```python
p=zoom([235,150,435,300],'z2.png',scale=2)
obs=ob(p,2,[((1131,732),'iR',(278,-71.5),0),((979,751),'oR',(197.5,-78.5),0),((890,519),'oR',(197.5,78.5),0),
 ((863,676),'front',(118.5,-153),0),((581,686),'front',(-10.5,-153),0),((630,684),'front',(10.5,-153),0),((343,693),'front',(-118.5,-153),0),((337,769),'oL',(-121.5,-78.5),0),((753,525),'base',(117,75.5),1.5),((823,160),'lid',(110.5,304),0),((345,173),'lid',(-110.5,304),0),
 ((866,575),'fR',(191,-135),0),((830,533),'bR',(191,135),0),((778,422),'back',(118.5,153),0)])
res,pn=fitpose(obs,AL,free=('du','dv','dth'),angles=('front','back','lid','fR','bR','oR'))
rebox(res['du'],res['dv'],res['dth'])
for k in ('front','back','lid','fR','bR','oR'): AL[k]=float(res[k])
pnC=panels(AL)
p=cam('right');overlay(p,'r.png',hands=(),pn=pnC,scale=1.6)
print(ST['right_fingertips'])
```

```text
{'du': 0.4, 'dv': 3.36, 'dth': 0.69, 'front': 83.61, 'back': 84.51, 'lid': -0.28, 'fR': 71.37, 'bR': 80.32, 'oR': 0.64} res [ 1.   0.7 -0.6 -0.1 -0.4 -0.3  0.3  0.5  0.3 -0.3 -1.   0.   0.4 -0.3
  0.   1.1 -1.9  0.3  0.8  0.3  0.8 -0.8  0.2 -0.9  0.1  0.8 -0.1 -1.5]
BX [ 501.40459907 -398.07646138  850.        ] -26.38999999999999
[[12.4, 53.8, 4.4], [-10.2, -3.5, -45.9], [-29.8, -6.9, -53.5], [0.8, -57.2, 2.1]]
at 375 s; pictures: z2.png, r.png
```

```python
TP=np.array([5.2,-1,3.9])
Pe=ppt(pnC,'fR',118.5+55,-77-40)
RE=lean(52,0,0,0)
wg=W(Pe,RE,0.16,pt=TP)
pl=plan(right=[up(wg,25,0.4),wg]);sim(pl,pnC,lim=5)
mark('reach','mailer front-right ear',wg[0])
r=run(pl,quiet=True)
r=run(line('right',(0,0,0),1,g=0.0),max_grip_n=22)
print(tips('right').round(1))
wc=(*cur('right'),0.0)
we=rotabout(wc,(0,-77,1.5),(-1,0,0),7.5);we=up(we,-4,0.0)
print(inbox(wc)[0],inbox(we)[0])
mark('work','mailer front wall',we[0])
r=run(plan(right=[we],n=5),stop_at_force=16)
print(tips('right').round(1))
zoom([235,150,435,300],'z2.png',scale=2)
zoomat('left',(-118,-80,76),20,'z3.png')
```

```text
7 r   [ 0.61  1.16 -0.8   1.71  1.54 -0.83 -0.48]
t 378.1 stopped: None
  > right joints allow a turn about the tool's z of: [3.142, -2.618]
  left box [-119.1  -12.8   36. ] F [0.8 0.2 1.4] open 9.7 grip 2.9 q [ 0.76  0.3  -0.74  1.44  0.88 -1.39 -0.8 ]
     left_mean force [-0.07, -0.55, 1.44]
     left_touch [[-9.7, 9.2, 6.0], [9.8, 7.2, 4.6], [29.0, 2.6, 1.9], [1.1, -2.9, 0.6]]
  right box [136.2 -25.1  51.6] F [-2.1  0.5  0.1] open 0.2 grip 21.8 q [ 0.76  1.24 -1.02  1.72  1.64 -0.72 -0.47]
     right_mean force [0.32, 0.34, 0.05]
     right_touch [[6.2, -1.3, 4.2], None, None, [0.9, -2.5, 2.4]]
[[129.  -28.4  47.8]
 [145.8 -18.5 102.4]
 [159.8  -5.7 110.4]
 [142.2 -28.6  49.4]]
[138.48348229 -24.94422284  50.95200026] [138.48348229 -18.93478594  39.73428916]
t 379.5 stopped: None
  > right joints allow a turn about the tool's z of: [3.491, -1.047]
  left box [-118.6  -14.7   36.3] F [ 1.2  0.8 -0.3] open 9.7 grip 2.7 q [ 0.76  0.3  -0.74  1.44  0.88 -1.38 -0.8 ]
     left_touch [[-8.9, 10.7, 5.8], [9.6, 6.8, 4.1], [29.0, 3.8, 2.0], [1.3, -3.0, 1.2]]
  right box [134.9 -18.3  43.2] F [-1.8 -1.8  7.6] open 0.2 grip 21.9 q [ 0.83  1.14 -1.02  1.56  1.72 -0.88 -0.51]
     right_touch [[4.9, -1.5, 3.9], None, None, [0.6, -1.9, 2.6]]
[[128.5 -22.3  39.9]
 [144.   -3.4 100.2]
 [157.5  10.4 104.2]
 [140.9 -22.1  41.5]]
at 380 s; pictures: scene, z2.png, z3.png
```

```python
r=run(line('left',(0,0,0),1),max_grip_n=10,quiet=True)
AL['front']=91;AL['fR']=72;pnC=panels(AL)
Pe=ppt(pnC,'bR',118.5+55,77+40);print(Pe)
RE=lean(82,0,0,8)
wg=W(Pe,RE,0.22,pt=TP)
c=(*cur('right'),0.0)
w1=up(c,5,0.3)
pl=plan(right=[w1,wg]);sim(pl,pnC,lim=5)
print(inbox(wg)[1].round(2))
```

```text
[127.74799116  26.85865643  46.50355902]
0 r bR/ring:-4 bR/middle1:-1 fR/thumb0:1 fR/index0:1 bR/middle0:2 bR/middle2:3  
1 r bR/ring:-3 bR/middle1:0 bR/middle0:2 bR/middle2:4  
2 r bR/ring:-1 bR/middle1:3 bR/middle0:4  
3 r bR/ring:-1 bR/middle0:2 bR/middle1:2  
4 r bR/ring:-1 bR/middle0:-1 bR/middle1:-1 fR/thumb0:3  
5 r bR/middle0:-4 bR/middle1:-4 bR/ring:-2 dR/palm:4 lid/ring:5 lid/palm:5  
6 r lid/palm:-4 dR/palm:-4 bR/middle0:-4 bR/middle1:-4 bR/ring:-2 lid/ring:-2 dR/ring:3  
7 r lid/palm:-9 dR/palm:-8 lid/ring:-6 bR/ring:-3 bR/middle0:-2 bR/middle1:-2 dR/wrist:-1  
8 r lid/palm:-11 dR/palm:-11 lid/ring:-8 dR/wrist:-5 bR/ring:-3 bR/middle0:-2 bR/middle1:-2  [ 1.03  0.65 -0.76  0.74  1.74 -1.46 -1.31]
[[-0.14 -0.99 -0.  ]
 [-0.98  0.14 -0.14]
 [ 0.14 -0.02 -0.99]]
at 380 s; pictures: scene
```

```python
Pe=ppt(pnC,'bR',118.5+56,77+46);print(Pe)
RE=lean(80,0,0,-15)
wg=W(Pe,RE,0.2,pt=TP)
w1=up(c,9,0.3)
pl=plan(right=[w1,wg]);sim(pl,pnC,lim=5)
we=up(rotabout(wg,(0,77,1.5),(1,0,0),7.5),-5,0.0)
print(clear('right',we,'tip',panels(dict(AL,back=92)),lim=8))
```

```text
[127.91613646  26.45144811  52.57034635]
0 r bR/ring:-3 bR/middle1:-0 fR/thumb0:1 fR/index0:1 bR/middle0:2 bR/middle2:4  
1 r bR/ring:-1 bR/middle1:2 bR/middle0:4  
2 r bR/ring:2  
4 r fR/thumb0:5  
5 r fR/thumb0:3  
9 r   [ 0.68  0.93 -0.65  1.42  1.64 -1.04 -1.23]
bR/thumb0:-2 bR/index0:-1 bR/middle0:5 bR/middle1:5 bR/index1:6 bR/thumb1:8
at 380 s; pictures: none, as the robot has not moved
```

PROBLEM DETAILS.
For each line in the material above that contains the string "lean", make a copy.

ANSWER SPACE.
RE=lean(52,0,0,0)
RE=lean(82,0,0,8)
RE=lean(80,0,0,-15)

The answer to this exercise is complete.